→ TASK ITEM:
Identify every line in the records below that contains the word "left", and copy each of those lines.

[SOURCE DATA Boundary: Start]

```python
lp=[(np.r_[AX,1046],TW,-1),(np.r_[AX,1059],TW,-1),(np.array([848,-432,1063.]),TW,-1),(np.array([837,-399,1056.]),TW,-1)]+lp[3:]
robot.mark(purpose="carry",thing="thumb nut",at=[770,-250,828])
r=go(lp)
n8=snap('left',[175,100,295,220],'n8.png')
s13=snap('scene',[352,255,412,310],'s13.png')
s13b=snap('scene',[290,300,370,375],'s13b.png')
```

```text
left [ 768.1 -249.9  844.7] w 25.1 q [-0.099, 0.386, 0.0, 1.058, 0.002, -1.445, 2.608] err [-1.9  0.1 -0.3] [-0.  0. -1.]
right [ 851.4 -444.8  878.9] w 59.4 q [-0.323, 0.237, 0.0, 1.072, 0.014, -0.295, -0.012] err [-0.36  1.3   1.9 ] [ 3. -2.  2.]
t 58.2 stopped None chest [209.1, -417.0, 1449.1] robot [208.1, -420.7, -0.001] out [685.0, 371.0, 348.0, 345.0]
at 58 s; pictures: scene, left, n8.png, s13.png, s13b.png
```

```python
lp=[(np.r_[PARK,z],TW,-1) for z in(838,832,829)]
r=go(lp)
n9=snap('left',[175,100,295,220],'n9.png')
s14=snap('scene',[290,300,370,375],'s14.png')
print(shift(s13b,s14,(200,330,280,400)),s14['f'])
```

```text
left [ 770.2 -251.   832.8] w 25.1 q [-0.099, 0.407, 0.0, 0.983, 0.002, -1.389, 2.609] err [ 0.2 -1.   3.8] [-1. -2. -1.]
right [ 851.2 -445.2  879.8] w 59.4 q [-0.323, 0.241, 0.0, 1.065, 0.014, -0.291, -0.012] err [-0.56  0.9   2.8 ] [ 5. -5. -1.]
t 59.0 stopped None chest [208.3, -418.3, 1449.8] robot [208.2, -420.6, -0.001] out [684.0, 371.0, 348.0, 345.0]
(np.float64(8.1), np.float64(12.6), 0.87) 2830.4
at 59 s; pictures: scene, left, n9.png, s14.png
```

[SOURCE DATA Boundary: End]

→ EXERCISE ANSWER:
n8=snap('left',[175,100,295,220],'n8.png')
left [ 768.1 -249.9  844.7] w 25.1 q [-0.099, 0.386, 0.0, 1.058, 0.002, -1.445, 2.608] err [-1.9  0.1 -0.3] [-0.  0. -1.]
at 58 s; pictures: scene, left, n8.png, s13.png, s13b.png
n9=snap('left',[175,100,295,220],'n9.png')
left [ 770.2 -251.   832.8] w 25.1 q [-0.099, 0.407, 0.0, 0.983, 0.002, -1.389, 2.609] err [ 0.2 -1.   3.8] [-1. -2. -1.]
at 59 s; pictures: scene, left, n9.png, s14.png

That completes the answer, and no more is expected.